Les dépenses publiques sont extrêmement importantes en France, et elles ne cessent de croître d’année en année. On en est actuellement à 56,4% du PIB, alors que l’on en était à seulement 34,6 % en 1980 : la progression est donc considérable. En Allemagne, il s’agit de 43,9% seulement, et aux Etats-Unis de 37,7%. On ne peut donc que s’interroger pour savoir quelles en sont les raisons ?

Tous les observateurs de la vie économique du pays s’inquiètent d’un taux aussi élevé, car il implique obligatoirement des prélèvements obligatoires extrêmement importants, prélèvements qui asphyxient finalement l’Economie du pays. La France est ainsi devenue le pays connaissant la fiscalité la plus lourde de tous les pays européens, et elle vient même de battre le Danemark en cette matière. Et, phénomène aggravant, ces prélèvements obligatoires ne parviennent plus, depuis une quarantaine d’années, à couvrir toutes les dépenses, en sorte que l’Etat se trouve contraint, chaque année, de recourir à des emprunts pour boucler ses budgets. La dette publique du pays en est ainsi venue à avoisiner maintenant le montant du PIB.

Ce qui est frappant c’est que l’on accuse de toute part le montant trop élevé des prélèvements obligatoires d’être la cause des maux dont souffre l’Economie du pays. Ce serait parce que les impôts et les taxes sont trop élevés dans notre pays que l’Economie française se porterait mal. Nous allons voir que l’on confond, ce faisant, les causes avec les effets.

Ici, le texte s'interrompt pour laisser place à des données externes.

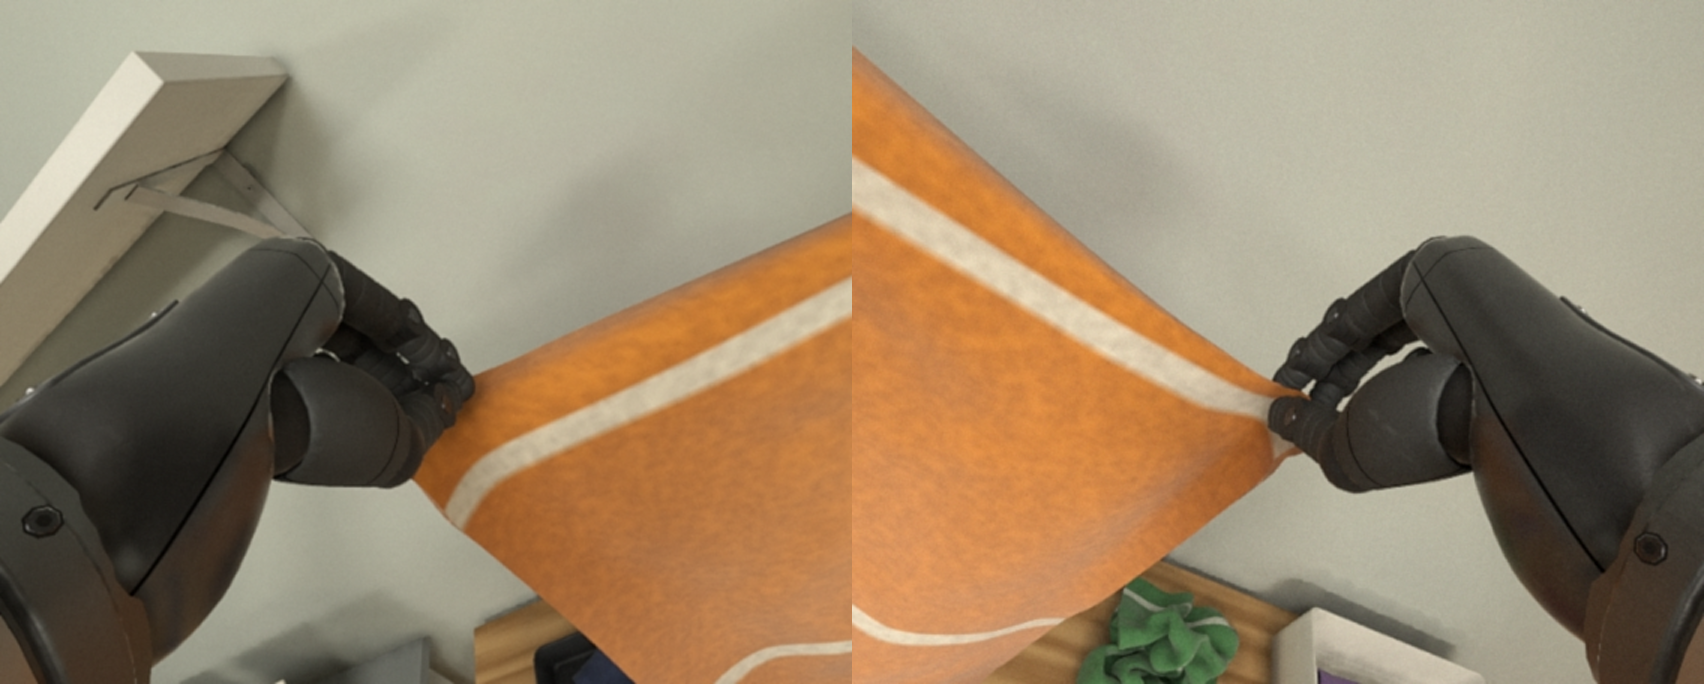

Il faut se défier d’une vision trop simpliste des mécanismes de fonctionnement de l’Economie de notre pays, et comprendre d’où vient réellement le mal.

Les dépenses publiques se sont élevées à la somme de 1291,9 milliards d’euros en 2017, se ventilant de la façon suivante :

Dépenses publiques (milliards €)
Etat et collectivités territoriales 454,9
Dépenses sociales 759,5
Investissements 77,5
Total 1.291,9

Ces dépenses, que l’on juge tout à fait considérables, doivent être comparées avec celles des autres pays, et pour pouvoir donner un sens à ces comparaisons, il faut, ce que l’on néglige toujours de faire, tenir compte du niveau de développent économique des pays. Il va de soi, en effet, que plus un pays est riche plus il a la possibilité de dédier des moyens au bon fonctionnement de ses services publics et au bienêtre des citoyens. C’est donc l’objet de la corrélation suivante, où le niveau de richesse des pays est exprimé par les PIB/tête, et les dépenses publiques sont calculées per capita, en US$.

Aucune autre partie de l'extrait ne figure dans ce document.